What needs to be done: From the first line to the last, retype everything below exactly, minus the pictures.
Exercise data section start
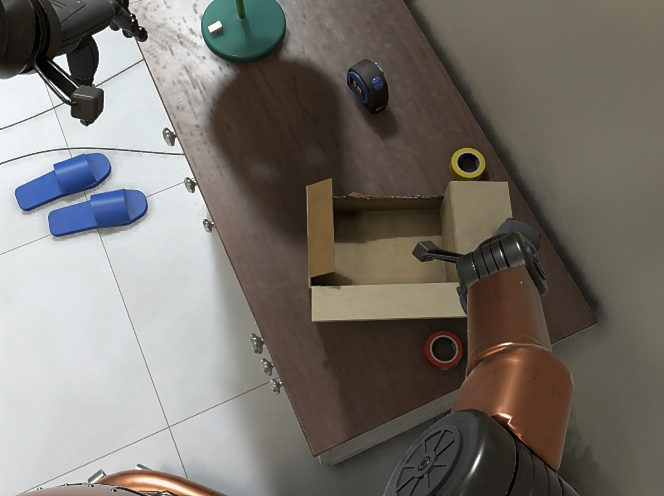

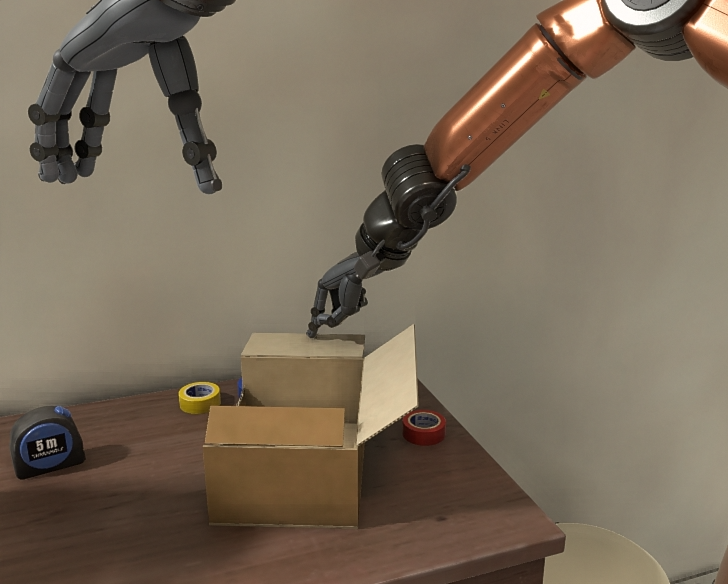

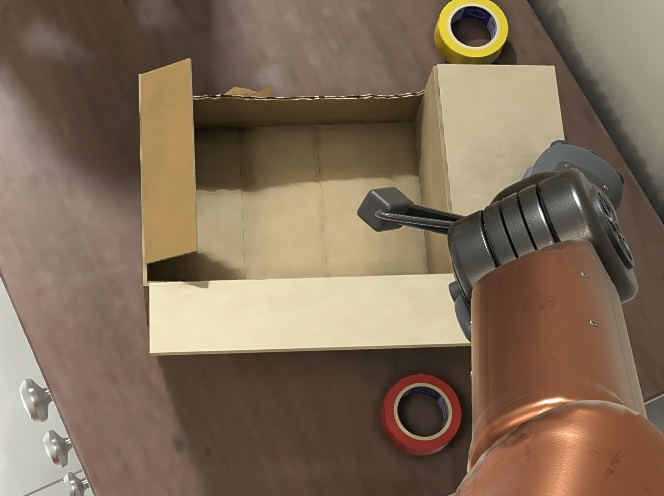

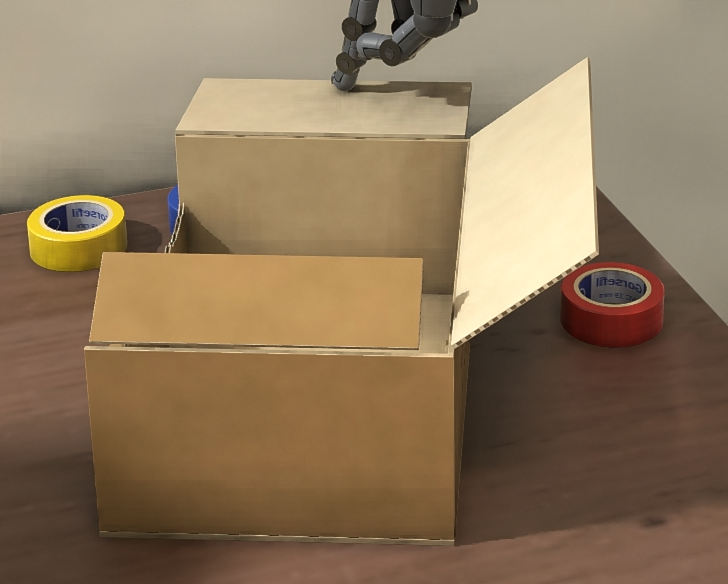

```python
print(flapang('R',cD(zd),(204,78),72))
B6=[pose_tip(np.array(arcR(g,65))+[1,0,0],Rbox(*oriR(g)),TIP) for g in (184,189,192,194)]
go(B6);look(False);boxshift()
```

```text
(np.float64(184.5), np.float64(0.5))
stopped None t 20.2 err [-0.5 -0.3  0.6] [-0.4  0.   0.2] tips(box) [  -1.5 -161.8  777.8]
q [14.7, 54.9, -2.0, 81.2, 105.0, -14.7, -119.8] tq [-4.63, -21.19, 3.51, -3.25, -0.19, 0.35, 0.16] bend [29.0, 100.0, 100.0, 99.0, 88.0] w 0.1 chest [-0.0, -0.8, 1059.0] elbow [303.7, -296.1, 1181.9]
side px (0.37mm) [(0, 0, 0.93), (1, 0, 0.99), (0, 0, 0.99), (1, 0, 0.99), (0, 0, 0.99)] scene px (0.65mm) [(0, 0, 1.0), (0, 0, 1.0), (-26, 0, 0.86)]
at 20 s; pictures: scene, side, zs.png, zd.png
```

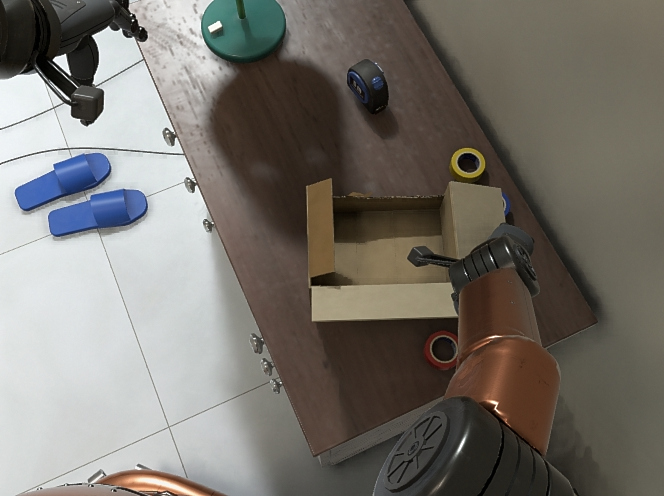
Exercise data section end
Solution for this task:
```python
print(flapang('R',cD(zd),(204,78),72))
B6=[pose_tip(np.array(arcR(g,65))+[1,0,0],Rbox(*oriR(g)),TIP) for g in (184,189,192,194)]
go(B6);look(False);boxshift()
```

```text
(np.float64(184.5), np.float64(0.5))
stopped None t 20.2 err [-0.5 -0.3  0.6] [-0.4  0.   0.2] tips(box) [  -1.5 -161.8  777.8]
q [14.7, 54.9, -2.0, 81.2, 105.0, -14.7, -119.8] tq [-4.63, -21.19, 3.51, -3.25, -0.19, 0.35, 0.16] bend [29.0, 100.0, 100.0, 99.0, 88.0] w 0.1 chest [-0.0, -0.8, 1059.0] elbow [303.7, -296.1, 1181.9]
side px (0.37mm) [(0, 0, 0.93), (1, 0, 0.99), (0, 0, 0.99), (1, 0, 0.99), (0, 0, 0.99)] scene px (0.65mm) [(0, 0, 1.0), (0, 0, 1.0), (-26, 0, 0.86)]
at 20 s; pictures: scene, side, zs.png, zd.png
```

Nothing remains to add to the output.